I seem to have largely eradicated wild mustard from the farm, unfortunately, it being a fav since I was a kid foraging with my Grandad; it still grows in the tree-lanes, but I've been rooting it out of my planting lanes; I must be more tolerant, as the "broccoli" is superb, not to disparage the greens, braised with bacon grease and onion. I've also tried to eradicate sour dock, since I have Patience dock, which is much better. When a neighbor saw me, wandering around on my pastured acres with a shovel, and asked what I was doing, I said I was digging for clams, which were very rare, but that the few I found were exquisitely tasty; of course, having had the joke, I told him I was rooting out sour dock.
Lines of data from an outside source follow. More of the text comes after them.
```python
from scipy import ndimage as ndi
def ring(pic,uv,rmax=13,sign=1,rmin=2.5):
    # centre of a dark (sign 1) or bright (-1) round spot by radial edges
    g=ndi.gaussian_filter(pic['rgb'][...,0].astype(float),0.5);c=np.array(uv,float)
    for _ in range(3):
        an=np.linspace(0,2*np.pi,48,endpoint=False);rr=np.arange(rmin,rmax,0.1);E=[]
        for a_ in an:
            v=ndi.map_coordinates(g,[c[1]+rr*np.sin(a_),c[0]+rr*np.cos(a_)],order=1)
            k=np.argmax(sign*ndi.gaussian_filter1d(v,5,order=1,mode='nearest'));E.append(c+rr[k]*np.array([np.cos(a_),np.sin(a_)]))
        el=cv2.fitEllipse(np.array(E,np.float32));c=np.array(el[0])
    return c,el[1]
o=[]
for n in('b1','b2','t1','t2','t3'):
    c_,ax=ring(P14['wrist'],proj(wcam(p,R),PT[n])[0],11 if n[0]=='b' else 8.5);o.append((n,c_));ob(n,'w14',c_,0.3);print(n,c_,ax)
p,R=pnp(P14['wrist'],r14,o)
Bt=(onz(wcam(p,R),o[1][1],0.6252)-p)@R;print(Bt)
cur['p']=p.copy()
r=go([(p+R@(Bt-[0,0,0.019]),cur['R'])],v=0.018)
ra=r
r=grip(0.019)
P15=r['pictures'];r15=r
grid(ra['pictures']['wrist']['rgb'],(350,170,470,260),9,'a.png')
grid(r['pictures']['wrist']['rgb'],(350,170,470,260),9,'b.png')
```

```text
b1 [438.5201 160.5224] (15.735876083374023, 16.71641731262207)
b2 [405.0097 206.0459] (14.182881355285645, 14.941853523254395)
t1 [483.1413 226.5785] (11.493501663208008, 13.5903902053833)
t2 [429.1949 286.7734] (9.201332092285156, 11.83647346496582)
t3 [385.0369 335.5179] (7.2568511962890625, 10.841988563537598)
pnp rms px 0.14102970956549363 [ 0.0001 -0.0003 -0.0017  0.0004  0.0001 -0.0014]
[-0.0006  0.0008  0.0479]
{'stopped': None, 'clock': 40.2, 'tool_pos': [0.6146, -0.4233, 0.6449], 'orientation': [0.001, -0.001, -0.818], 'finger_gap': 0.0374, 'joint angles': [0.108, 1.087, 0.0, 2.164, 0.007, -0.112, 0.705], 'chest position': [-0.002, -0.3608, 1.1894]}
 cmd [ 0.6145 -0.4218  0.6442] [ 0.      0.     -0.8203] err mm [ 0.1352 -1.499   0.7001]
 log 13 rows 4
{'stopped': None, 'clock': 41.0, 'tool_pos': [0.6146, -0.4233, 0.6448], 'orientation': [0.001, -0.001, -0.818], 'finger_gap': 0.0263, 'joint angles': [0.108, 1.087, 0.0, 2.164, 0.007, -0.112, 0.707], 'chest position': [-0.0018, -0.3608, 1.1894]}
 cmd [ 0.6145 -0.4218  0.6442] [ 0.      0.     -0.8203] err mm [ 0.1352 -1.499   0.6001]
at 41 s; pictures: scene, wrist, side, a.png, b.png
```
I mean no disparagement of sour dock; that's what Grandad taught me to forage, but Patience dock is less astringent and more productive, as the Brits who brought it to the Colonies in Pre-Revolutionary times knew.
I've still not learned what to do with tumbleweed (Russian thistle), though it was apparently commonly used on the Great Plains (maybe as a tisane, for vitamins?); I really like it; it's very pretty while young, although a tad "Mars-ish".
Looks like a bumper year for manzanita berries; I should take a shot at using them.
Miner's lettuce didn't cut it on the arid farm, but it's unprecedently primo in the East Bay this year.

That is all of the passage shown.